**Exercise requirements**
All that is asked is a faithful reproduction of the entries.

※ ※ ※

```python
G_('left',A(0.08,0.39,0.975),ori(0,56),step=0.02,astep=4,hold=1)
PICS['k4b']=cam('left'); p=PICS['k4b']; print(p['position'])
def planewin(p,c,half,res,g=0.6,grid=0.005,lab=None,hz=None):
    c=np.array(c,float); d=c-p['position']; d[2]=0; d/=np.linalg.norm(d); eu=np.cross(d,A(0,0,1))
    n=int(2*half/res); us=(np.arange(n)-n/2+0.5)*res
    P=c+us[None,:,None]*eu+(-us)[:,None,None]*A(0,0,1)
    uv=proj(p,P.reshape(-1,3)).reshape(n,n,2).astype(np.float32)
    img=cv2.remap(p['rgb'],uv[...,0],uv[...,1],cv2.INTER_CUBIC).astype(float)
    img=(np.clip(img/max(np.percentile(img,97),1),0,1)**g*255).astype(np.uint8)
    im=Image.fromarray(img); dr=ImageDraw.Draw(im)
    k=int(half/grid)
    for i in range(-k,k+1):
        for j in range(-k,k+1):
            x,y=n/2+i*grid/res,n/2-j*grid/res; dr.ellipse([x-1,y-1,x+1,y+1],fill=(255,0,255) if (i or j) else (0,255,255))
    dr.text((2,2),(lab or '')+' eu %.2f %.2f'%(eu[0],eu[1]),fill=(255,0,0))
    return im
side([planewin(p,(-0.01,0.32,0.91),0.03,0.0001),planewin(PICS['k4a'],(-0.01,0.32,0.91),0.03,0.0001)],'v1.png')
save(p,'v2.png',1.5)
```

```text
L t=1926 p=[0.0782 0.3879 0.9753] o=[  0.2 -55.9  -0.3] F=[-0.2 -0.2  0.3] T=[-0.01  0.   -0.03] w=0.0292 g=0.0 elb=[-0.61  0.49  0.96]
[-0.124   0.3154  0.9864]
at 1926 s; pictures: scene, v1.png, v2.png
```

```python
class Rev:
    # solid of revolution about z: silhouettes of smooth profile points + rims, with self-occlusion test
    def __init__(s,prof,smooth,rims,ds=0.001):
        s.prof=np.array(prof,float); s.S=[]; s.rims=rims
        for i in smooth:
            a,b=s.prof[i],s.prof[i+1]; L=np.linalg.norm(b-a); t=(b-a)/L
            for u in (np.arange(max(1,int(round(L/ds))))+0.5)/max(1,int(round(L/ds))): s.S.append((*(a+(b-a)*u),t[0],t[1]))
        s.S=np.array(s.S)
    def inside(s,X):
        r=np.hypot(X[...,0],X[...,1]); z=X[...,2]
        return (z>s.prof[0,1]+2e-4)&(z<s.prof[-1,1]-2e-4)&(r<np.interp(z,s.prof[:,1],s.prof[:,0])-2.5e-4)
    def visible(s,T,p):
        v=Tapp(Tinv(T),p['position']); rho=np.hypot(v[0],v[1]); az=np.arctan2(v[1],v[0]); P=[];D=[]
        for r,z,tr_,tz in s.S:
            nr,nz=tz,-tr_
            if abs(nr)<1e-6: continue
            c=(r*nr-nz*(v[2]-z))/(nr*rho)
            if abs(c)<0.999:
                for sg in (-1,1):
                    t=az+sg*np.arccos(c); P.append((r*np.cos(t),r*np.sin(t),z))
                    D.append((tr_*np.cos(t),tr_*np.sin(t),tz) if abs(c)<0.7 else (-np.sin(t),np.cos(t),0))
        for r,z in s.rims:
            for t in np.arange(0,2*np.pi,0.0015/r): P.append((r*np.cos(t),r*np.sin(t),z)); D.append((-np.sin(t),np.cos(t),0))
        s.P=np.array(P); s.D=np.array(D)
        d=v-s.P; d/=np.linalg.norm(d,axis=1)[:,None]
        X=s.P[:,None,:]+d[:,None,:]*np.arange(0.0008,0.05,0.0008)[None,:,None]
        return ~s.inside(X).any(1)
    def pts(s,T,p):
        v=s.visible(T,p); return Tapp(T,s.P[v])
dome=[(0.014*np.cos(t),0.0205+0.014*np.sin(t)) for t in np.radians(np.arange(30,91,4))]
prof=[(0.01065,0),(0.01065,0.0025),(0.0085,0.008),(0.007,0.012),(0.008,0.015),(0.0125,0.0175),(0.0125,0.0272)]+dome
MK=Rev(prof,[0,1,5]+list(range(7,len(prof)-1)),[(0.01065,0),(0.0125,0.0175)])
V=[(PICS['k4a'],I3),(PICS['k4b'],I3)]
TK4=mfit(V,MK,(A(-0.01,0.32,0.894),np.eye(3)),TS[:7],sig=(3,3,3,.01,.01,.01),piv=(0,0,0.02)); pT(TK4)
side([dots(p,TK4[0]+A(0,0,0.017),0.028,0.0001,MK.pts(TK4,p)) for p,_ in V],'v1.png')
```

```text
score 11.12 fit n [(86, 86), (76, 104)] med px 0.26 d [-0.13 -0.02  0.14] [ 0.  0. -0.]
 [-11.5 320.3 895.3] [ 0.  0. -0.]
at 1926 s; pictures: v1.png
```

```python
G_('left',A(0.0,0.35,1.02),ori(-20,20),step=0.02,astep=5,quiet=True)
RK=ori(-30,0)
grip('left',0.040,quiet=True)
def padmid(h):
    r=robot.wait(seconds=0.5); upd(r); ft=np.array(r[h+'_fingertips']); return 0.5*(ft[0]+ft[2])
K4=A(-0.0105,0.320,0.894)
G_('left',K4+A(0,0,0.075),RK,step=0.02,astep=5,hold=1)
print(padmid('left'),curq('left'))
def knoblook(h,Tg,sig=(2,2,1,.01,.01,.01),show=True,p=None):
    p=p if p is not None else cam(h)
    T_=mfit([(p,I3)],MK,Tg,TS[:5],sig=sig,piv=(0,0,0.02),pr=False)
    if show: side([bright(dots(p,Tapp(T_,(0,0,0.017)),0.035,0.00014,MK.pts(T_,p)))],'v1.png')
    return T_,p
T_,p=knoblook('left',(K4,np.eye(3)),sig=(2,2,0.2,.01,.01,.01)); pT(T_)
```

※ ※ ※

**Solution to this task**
```python
G_('left',A(0.08,0.39,0.975),ori(0,56),step=0.02,astep=4,hold=1)
PICS['k4b']=cam('left'); p=PICS['k4b']; print(p['position'])
def planewin(p,c,half,res,g=0.6,grid=0.005,lab=None,hz=None):
    c=np.array(c,float); d=c-p['position']; d[2]=0; d/=np.linalg.norm(d); eu=np.cross(d,A(0,0,1))
    n=int(2*half/res); us=(np.arange(n)-n/2+0.5)*res
    P=c+us[None,:,None]*eu+(-us)[:,None,None]*A(0,0,1)
    uv=proj(p,P.reshape(-1,3)).reshape(n,n,2).astype(np.float32)
    img=cv2.remap(p['rgb'],uv[...,0],uv[...,1],cv2.INTER_CUBIC).astype(float)
    img=(np.clip(img/max(np.percentile(img,97),1),0,1)**g*255).astype(np.uint8)
    im=Image.fromarray(img); dr=ImageDraw.Draw(im)
    k=int(half/grid)
    for i in range(-k,k+1):
        for j in range(-k,k+1):
            x,y=n/2+i*grid/res,n/2-j*grid/res; dr.ellipse([x-1,y-1,x+1,y+1],fill=(255,0,255) if (i or j) else (0,255,255))
    dr.text((2,2),(lab or '')+' eu %.2f %.2f'%(eu[0],eu[1]),fill=(255,0,0))
    return im
side([planewin(p,(-0.01,0.32,0.91),0.03,0.0001),planewin(PICS['k4a'],(-0.01,0.32,0.91),0.03,0.0001)],'v1.png')
save(p,'v2.png',1.5)
```

```text
L t=1926 p=[0.0782 0.3879 0.9753] o=[  0.2 -55.9  -0.3] F=[-0.2 -0.2  0.3] T=[-0.01  0.   -0.03] w=0.0292 g=0.0 elb=[-0.61  0.49  0.96]
[-0.124   0.3154  0.9864]
at 1926 s; pictures: scene, v1.png, v2.png
```

```python
class Rev:
    # solid of revolution about z: silhouettes of smooth profile points + rims, with self-occlusion test
    def __init__(s,prof,smooth,rims,ds=0.001):
        s.prof=np.array(prof,float); s.S=[]; s.rims=rims
        for i in smooth:
            a,b=s.prof[i],s.prof[i+1]; L=np.linalg.norm(b-a); t=(b-a)/L
            for u in (np.arange(max(1,int(round(L/ds))))+0.5)/max(1,int(round(L/ds))): s.S.append((*(a+(b-a)*u),t[0],t[1]))
        s.S=np.array(s.S)
    def inside(s,X):
        r=np.hypot(X[...,0],X[...,1]); z=X[...,2]
        return (z>s.prof[0,1]+2e-4)&(z<s.prof[-1,1]-2e-4)&(r<np.interp(z,s.prof[:,1],s.prof[:,0])-2.5e-4)
    def visible(s,T,p):
        v=Tapp(Tinv(T),p['position']); rho=np.hypot(v[0],v[1]); az=np.arctan2(v[1],v[0]); P=[];D=[]
        for r,z,tr_,tz in s.S:
            nr,nz=tz,-tr_
            if abs(nr)<1e-6: continue
            c=(r*nr-nz*(v[2]-z))/(nr*rho)
            if abs(c)<0.999:
                for sg in (-1,1):
                    t=az+sg*np.arccos(c); P.append((r*np.cos(t),r*np.sin(t),z))
                    D.append((tr_*np.cos(t),tr_*np.sin(t),tz) if abs(c)<0.7 else (-np.sin(t),np.cos(t),0))
        for r,z in s.rims:
            for t in np.arange(0,2*np.pi,0.0015/r): P.append((r*np.cos(t),r*np.sin(t),z)); D.append((-np.sin(t),np.cos(t),0))
        s.P=np.array(P); s.D=np.array(D)
        d=v-s.P; d/=np.linalg.norm(d,axis=1)[:,None]
        X=s.P[:,None,:]+d[:,None,:]*np.arange(0.0008,0.05,0.0008)[None,:,None]
        return ~s.inside(X).any(1)
    def pts(s,T,p):
        v=s.visible(T,p); return Tapp(T,s.P[v])
dome=[(0.014*np.cos(t),0.0205+0.014*np.sin(t)) for t in np.radians(np.arange(30,91,4))]
prof=[(0.01065,0),(0.01065,0.0025),(0.0085,0.008),(0.007,0.012),(0.008,0.015),(0.0125,0.0175),(0.0125,0.0272)]+dome
MK=Rev(prof,[0,1,5]+list(range(7,len(prof)-1)),[(0.01065,0),(0.0125,0.0175)])
V=[(PICS['k4a'],I3),(PICS['k4b'],I3)]
TK4=mfit(V,MK,(A(-0.01,0.32,0.894),np.eye(3)),TS[:7],sig=(3,3,3,.01,.01,.01),piv=(0,0,0.02)); pT(TK4)
side([dots(p,TK4[0]+A(0,0,0.017),0.028,0.0001,MK.pts(TK4,p)) for p,_ in V],'v1.png')
```

```text
score 11.12 fit n [(86, 86), (76, 104)] med px 0.26 d [-0.13 -0.02  0.14] [ 0.  0. -0.]
 [-11.5 320.3 895.3] [ 0.  0. -0.]
at 1926 s; pictures: v1.png
```

```python
G_('left',A(0.0,0.35,1.02),ori(-20,20),step=0.02,astep=5,quiet=True)
RK=ori(-30,0)
grip('left',0.040,quiet=True)
def padmid(h):
    r=robot.wait(seconds=0.5); upd(r); ft=np.array(r[h+'_fingertips']); return 0.5*(ft[0]+ft[2])
K4=A(-0.0105,0.320,0.894)
G_('left',K4+A(0,0,0.075),RK,step=0.02,astep=5,hold=1)
print(padmid('left'),curq('left'))
def knoblook(h,Tg,sig=(2,2,1,.01,.01,.01),show=True,p=None):
    p=p if p is not None else cam(h)
    T_=mfit([(p,I3)],MK,Tg,TS[:5],sig=sig,piv=(0,0,0.02),pr=False)
    if show: side([bright(dots(p,Tapp(T_,(0,0,0.017)),0.035,0.00014,MK.pts(T_,p)))],'v1.png')
    return T_,p
T_,p=knoblook('left',(K4,np.eye(3)),sig=(2,2,0.2,.01,.01,.01)); pT(T_)
```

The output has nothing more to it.